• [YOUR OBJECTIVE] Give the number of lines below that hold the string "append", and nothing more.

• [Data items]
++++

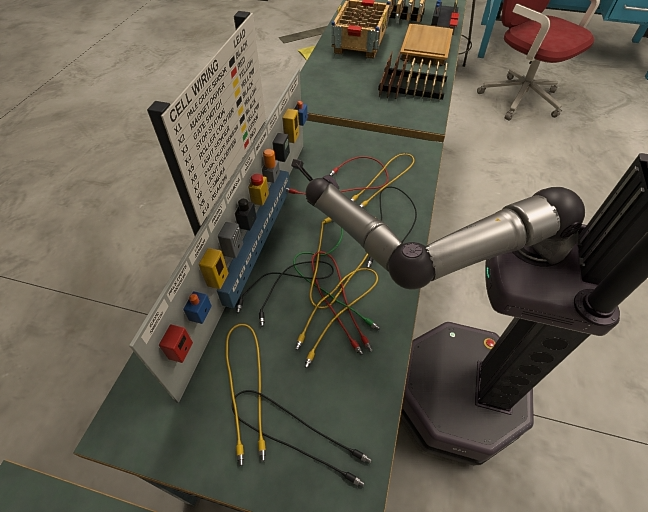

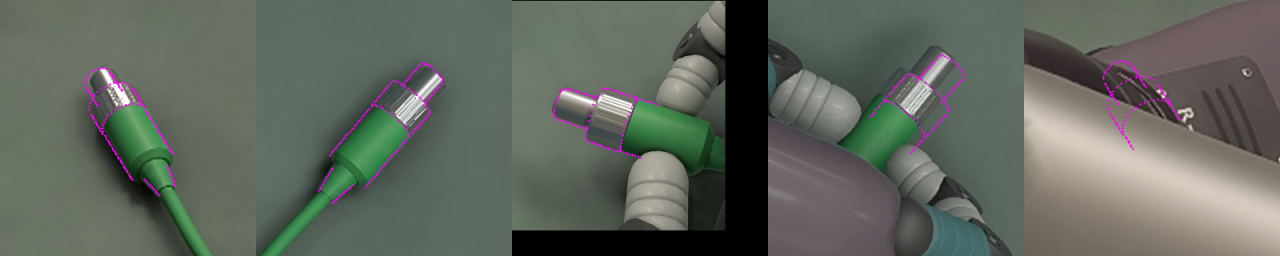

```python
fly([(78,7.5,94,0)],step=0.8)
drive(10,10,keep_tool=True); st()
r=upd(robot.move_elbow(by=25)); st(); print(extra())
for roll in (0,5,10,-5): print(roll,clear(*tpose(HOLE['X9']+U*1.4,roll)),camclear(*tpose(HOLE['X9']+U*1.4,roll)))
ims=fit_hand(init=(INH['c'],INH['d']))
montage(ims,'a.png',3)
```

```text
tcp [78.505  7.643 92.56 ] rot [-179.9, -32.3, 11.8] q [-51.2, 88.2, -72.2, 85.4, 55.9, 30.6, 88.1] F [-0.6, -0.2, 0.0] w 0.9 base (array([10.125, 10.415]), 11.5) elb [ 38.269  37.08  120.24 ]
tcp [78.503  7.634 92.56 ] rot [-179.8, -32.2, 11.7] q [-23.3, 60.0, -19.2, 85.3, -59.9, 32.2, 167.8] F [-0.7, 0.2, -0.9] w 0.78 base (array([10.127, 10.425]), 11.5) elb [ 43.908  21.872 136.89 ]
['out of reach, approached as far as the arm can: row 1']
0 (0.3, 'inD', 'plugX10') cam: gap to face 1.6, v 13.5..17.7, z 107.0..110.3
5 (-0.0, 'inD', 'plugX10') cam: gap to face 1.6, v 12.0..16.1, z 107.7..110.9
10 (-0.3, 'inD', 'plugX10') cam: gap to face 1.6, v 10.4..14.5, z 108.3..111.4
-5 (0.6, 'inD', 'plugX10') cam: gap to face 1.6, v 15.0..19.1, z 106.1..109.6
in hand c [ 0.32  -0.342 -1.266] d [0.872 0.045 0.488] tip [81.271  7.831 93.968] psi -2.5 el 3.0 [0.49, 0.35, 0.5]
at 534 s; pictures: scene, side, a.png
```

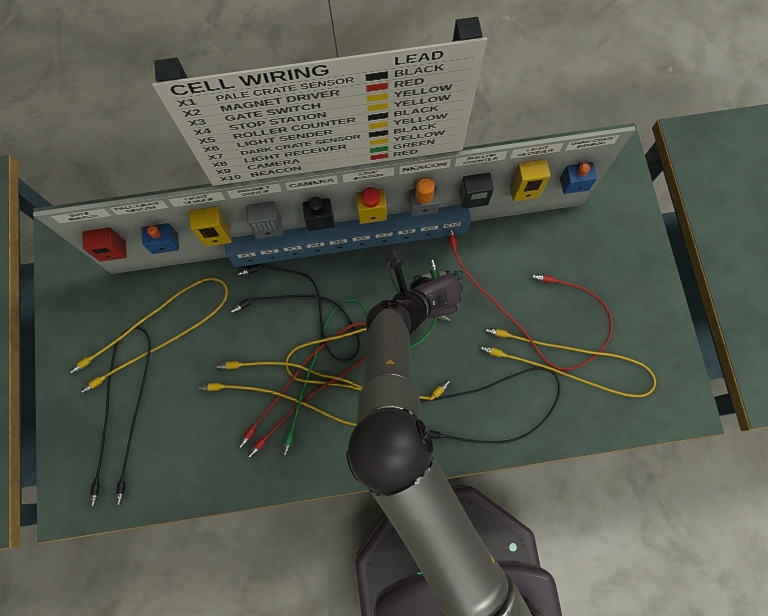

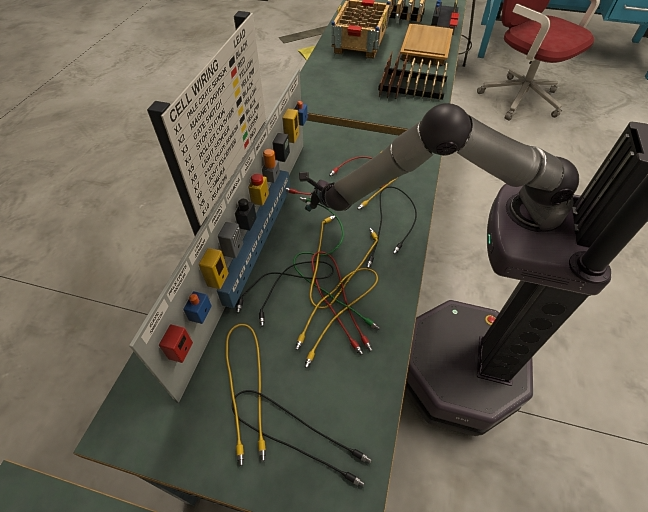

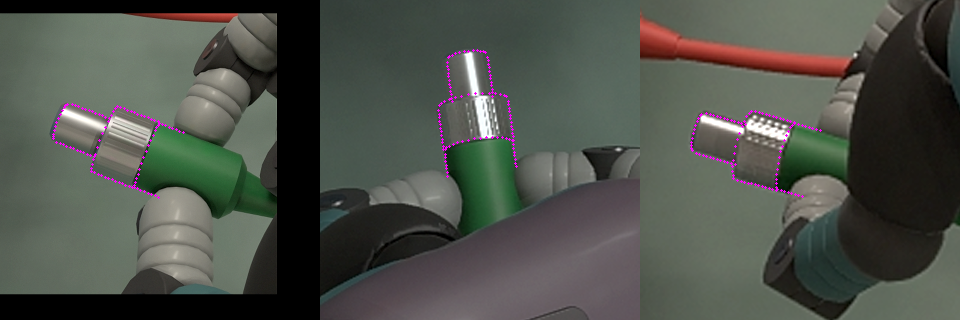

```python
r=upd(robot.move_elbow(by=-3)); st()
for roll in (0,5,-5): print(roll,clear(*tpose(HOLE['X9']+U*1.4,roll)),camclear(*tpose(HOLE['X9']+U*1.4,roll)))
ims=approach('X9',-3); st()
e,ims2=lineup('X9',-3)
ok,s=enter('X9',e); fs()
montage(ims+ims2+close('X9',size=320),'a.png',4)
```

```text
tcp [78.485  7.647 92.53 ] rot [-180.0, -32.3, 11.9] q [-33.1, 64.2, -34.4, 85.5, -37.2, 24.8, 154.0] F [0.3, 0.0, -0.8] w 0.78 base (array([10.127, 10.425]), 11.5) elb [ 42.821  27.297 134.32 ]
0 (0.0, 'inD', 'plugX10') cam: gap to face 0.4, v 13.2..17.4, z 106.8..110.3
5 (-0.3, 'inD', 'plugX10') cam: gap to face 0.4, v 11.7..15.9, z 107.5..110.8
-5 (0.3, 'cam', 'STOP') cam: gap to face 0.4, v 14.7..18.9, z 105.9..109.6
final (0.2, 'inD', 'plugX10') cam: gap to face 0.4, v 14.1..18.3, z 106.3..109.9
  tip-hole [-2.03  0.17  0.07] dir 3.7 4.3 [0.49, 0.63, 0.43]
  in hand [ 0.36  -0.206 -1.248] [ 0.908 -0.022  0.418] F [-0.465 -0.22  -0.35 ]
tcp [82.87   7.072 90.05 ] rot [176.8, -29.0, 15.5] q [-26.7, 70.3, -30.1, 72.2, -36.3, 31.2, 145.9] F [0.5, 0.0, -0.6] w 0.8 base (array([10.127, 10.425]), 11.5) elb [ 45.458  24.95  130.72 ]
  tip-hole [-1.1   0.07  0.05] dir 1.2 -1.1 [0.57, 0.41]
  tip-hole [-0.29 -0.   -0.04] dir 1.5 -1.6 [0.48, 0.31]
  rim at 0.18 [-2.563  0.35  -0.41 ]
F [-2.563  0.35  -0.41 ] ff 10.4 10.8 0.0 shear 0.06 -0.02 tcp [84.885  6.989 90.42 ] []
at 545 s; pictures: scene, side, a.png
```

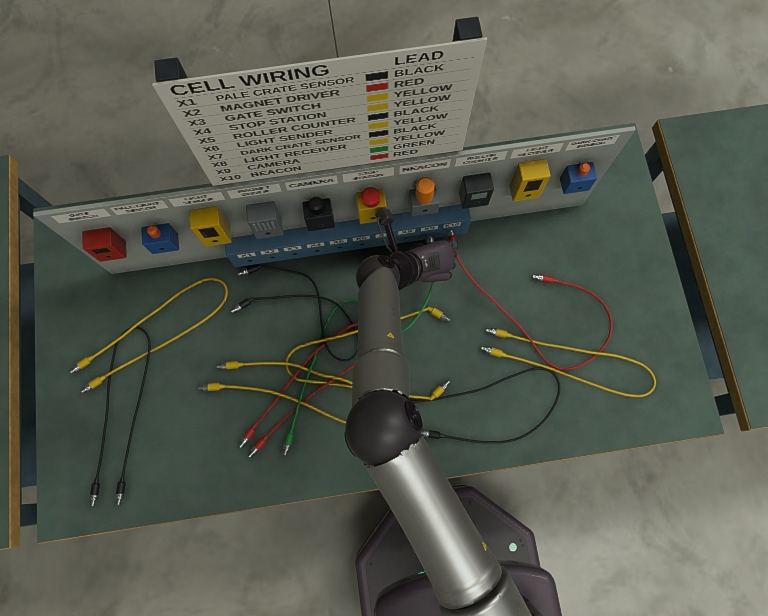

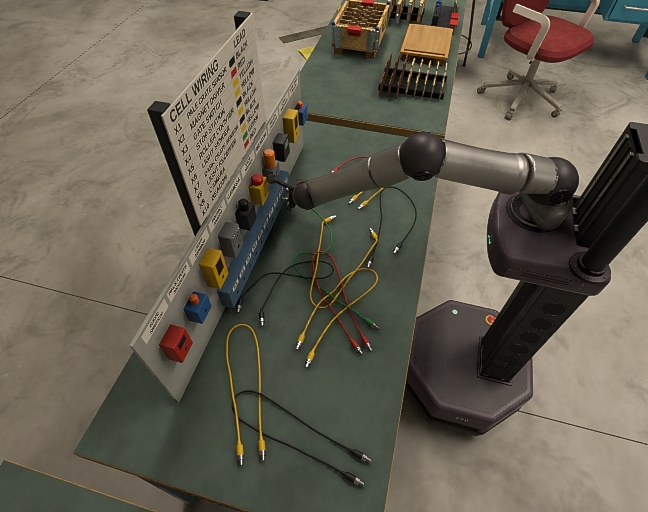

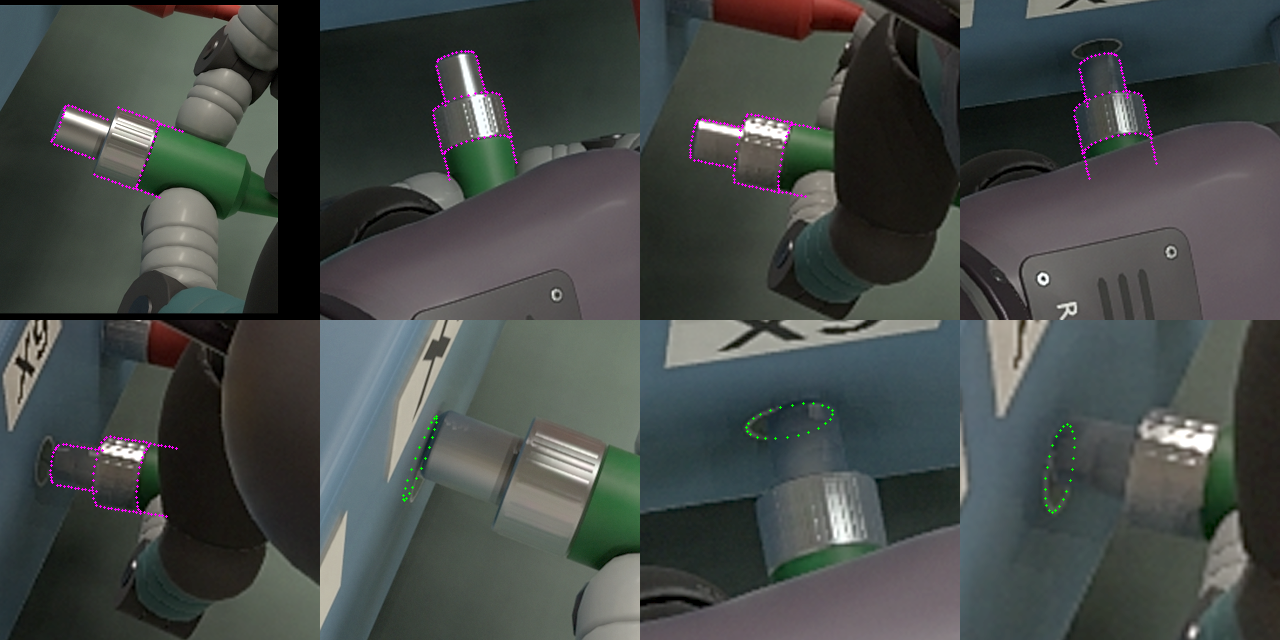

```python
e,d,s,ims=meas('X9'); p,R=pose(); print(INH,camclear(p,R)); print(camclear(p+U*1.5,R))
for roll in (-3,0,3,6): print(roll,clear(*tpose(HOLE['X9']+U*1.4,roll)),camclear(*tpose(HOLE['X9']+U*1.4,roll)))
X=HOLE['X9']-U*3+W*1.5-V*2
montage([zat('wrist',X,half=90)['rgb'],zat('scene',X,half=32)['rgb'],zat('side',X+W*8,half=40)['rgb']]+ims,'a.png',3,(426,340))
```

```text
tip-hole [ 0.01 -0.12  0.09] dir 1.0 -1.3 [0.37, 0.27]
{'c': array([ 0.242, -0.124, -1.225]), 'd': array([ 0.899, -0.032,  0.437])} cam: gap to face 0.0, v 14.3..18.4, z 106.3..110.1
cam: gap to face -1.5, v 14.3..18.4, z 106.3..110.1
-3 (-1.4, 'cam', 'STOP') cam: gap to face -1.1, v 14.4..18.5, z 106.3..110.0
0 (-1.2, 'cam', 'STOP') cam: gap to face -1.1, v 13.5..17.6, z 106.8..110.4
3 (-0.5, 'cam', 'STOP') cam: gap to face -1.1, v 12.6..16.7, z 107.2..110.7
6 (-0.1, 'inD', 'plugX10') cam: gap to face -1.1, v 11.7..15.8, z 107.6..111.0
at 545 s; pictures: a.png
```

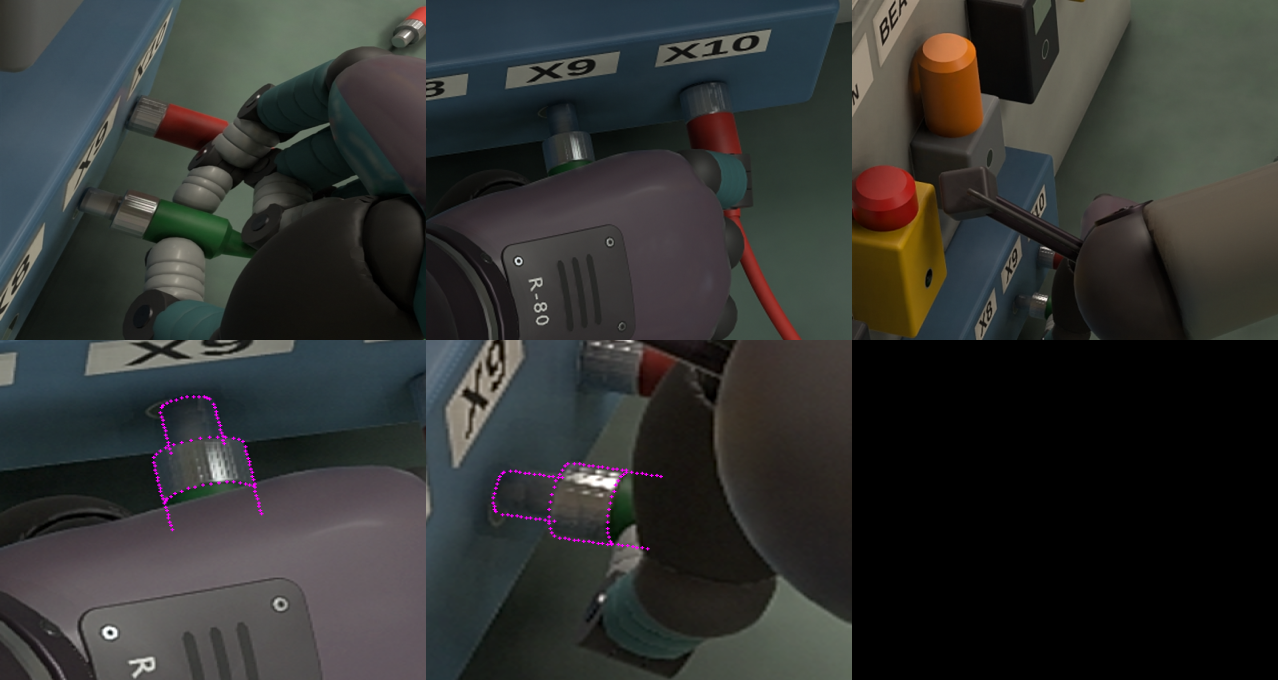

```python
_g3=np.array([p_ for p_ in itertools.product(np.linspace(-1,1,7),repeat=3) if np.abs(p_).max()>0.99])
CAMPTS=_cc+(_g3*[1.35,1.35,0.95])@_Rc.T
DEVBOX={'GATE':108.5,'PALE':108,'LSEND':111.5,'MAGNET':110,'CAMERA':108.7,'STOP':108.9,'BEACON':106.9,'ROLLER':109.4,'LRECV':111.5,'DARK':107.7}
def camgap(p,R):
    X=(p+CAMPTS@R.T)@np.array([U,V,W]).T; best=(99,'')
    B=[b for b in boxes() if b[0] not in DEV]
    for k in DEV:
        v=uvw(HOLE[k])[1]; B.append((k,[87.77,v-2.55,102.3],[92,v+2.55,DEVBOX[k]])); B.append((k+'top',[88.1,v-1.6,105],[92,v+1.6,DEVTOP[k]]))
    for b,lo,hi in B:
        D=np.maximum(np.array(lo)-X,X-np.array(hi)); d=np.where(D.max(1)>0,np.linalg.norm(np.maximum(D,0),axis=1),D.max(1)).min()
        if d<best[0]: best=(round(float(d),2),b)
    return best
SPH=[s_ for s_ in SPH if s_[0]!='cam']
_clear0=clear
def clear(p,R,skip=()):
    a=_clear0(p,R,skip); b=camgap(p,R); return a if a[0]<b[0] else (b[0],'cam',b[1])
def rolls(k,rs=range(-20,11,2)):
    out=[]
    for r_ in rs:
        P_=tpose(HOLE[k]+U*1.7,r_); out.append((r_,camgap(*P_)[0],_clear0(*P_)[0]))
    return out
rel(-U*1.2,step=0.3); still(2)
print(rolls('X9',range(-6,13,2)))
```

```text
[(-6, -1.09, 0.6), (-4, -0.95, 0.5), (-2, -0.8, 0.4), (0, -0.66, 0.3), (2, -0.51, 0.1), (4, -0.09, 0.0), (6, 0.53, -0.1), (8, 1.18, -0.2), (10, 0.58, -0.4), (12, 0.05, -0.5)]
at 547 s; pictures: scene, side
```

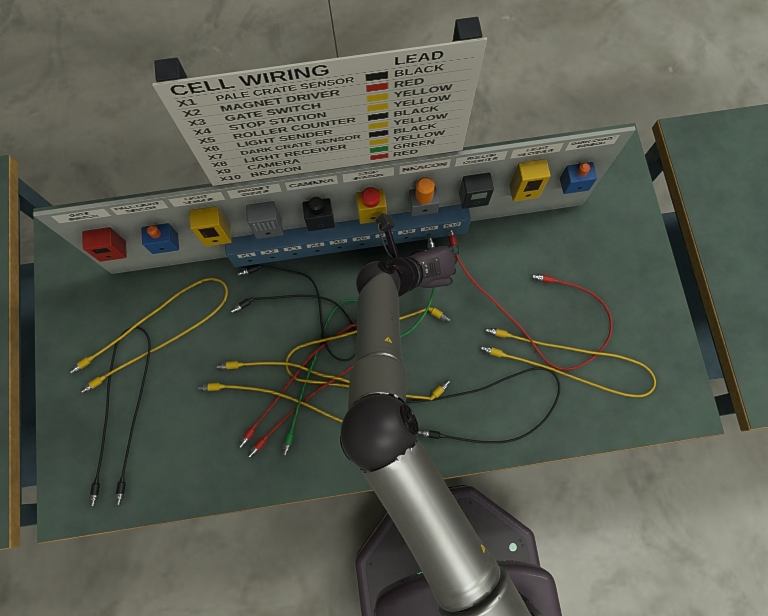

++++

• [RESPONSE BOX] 2